Colorectal cancer (CRC) is one of the most prevalent malignancies worldwide. Despite advances in surgical technique and perioperative care, short-term postoperative complications remain frequent and substantially impact patient quality of life, healthcare costs, and long-term prognosis. These complications include anastomotic leakage, wound infection, sepsis, thromboembolic events, and in-hospital mortality. Existing clinical risk scores (ASA, POSSUM) provide only limited individualised risk stratification and do not incorporate imaging-derived biological markers.
The KIA-Korekt study addresses this gap by developing and validating AI-based predictive models for perioperative complications in CRC, integrating three complementary imaging modalities:
Digital histopathology: Haematoxylin-eosin stained whole-slide images (H\&E-WSIs) from surgical resection specimens and preoperative biopsies are analysed using attention-based multiple instance learning (MIL) and convolutional neural networks (CNNs), building on established pipelines from the Department of Computational Pathology, TU Dresden (AG Kather).

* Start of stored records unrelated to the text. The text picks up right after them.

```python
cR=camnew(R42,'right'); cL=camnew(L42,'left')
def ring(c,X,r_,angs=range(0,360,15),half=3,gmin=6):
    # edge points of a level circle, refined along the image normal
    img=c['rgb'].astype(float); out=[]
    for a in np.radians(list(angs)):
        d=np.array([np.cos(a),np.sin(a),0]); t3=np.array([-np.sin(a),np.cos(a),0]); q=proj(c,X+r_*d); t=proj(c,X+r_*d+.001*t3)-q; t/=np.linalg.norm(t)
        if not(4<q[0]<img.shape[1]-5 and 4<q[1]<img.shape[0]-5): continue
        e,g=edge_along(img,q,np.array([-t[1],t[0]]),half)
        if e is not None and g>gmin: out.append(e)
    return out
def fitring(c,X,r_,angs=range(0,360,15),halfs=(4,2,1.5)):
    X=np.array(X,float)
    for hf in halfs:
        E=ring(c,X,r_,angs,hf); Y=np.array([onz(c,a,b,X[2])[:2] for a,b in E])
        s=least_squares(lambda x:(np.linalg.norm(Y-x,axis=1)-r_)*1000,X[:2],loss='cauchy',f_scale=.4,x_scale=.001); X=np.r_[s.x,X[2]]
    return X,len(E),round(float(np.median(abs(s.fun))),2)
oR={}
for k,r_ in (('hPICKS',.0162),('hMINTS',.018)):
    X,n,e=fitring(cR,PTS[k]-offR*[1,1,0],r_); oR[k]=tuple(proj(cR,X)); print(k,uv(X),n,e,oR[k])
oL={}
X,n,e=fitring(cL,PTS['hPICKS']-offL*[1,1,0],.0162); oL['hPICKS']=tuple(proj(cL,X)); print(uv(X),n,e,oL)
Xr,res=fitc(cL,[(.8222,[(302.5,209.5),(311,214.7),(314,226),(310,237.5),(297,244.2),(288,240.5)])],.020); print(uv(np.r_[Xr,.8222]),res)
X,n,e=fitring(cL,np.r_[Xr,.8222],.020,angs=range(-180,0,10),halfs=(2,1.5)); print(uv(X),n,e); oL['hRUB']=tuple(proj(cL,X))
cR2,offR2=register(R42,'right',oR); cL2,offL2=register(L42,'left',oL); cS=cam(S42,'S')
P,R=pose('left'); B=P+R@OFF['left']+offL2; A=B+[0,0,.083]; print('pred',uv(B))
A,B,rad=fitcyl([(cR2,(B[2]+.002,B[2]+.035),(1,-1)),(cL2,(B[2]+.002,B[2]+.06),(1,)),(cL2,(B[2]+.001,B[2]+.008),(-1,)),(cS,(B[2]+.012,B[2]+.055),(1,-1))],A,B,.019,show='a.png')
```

Radiology: Preoperative CT and MRI images are processed using automated segmentation (TotalSegmentator, nnU-Net) and radiomic feature extraction (PyRadiomics). Features are derived from the primary tumour, psoas muscle (sarcopenia), and visceral/subcutaneous fat compartments. A dedicated multi-metric quality control pipeline ensures stable imaging data representations across scanners and acquisition protocols.
Multiplex tissue imaging (mTI): Multiplex immunohistochemistry with multispectral imaging (mIHC-MSI) and imaging mass cytometry (IMC) are applied to formalin-fixed paraffin-embedded tumour tissue to characterise immune and stromal cell populations, marker expression intensities, and spatial distribution patterns within the tumour microenvironment.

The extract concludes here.